Power density dissipated by field-aligned currents in the topside ionosphere

The response of the magnetosphere-ionosphere (MI) system to the forcing by plasma of solar origin gives rise to several phenomena relevant to Space Weather. In particular, part of the energy injected into the ionosphere by means of field-aligned currents (FACs) connecting the magnetosphere with the high-latitude ionosphere is converted into mechanical energy and dissipated via Joule heating. Under reasonable assumptions, in the direction parallel to the geomagnetic field the only relevant contribution to dissipation is from the Ohmic term. Dissipated power density may significantly affect the physical parameters characterizing the upper ionosphere, such as electron temperature and density, and alter its chemical composition. This can result, for example, in the increased atmospheric drag and affect the satellite orbits. For this reason, understanding the dissipation of FACs in the topside ionosphere is important to shed light on the physical processes involved in MI coupling. Power density dissipated by FACs in crossing the topside ionosphere can be estimated by using Swarm data.

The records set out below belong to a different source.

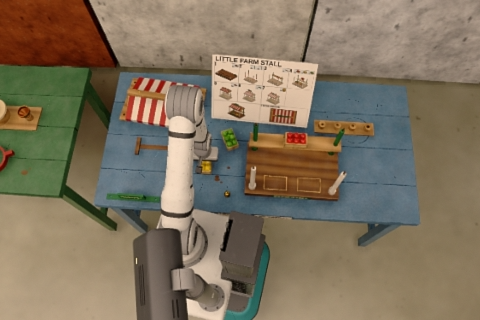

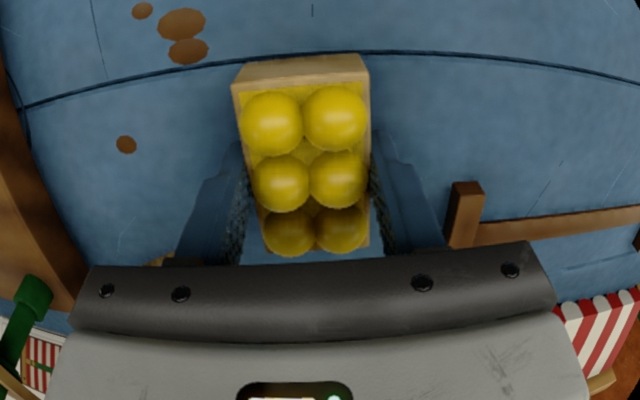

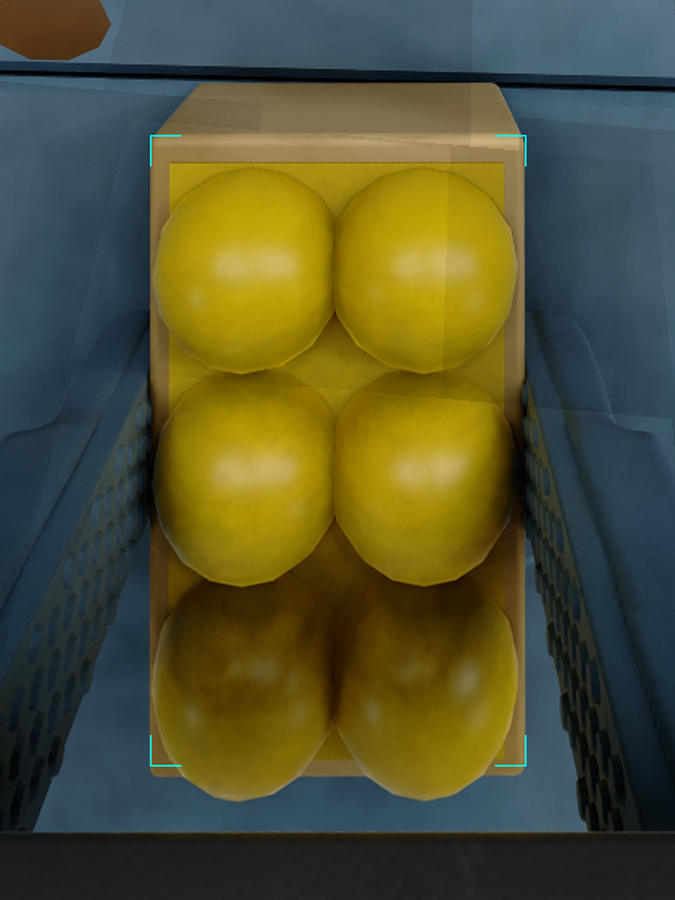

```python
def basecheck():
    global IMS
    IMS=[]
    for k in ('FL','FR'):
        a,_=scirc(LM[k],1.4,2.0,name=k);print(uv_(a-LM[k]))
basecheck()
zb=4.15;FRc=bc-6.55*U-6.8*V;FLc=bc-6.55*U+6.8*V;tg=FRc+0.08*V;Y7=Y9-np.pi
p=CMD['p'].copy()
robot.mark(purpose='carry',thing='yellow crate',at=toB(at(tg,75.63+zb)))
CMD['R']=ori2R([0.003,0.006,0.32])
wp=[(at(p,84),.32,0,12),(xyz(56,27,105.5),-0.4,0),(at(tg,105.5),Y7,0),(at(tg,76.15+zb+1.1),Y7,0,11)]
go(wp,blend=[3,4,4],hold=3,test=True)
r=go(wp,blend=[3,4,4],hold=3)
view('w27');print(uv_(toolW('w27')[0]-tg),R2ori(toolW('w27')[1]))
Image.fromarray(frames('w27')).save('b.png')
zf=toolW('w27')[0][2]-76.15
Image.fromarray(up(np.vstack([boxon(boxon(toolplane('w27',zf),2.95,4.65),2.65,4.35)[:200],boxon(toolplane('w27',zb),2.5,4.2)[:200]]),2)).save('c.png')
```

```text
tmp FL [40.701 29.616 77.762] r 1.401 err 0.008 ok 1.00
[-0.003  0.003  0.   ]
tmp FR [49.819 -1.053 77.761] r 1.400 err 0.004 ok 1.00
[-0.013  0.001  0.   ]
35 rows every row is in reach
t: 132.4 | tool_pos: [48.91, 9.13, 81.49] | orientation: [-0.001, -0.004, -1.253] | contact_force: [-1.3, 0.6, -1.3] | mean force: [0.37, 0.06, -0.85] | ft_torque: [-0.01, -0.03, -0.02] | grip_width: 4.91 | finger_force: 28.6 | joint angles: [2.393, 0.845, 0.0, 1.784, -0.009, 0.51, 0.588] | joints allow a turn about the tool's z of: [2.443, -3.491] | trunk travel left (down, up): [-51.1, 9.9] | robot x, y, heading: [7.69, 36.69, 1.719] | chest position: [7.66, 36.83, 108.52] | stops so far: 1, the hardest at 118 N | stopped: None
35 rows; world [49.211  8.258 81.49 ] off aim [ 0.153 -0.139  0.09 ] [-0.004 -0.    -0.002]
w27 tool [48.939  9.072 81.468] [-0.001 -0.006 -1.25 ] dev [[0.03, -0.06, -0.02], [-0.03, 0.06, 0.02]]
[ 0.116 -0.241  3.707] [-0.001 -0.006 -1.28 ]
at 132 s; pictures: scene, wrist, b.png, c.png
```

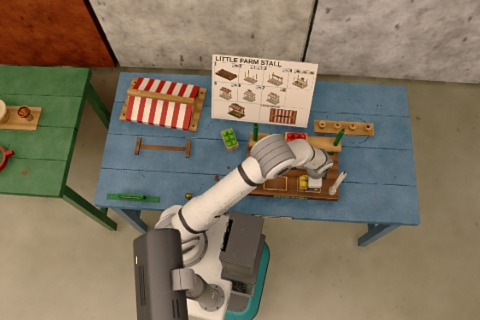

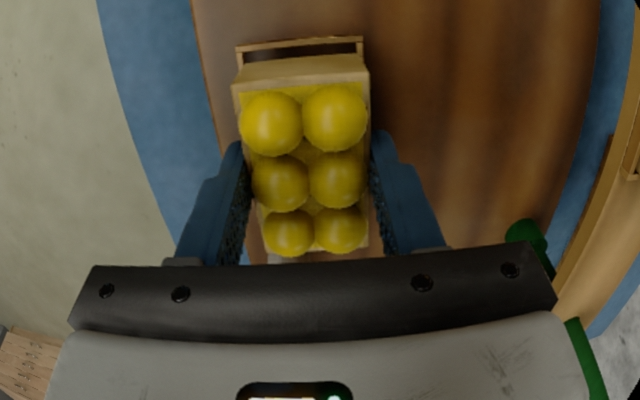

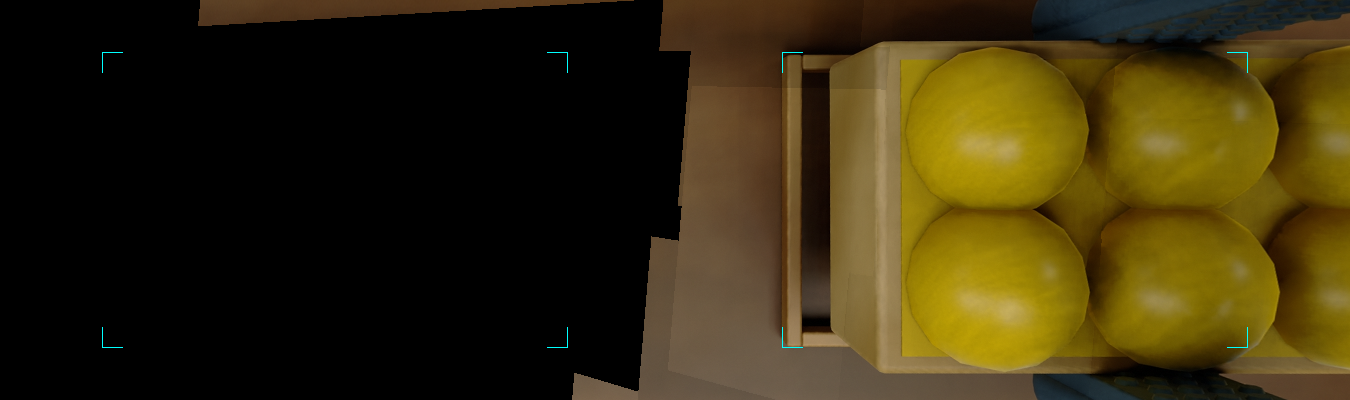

Here, for the first time, we show statistical maps of power density features dissipated by FACs by using six-year time series of electron density and temperature data acquired by the Langmuir Probes onboard the Swarm A satellite (flying at an altitude of about 460 km) at 1 s cadence, together with the field-aligned current density product provided by the ESA’s Swarm Team at the same cadence. Maps of the same quantity under different levels of geomagnetic activity are also shown and discussed in light of the previous literature.

This work is partially supported by the Italian National Program for Antarctic Research under contract N. PNRA18 00289-SPIRiT and by the Italian MIUR-PRIN grant 2017APKP7T on "Circumterrestrial Environment: Impact of Sun-Earth Interaction".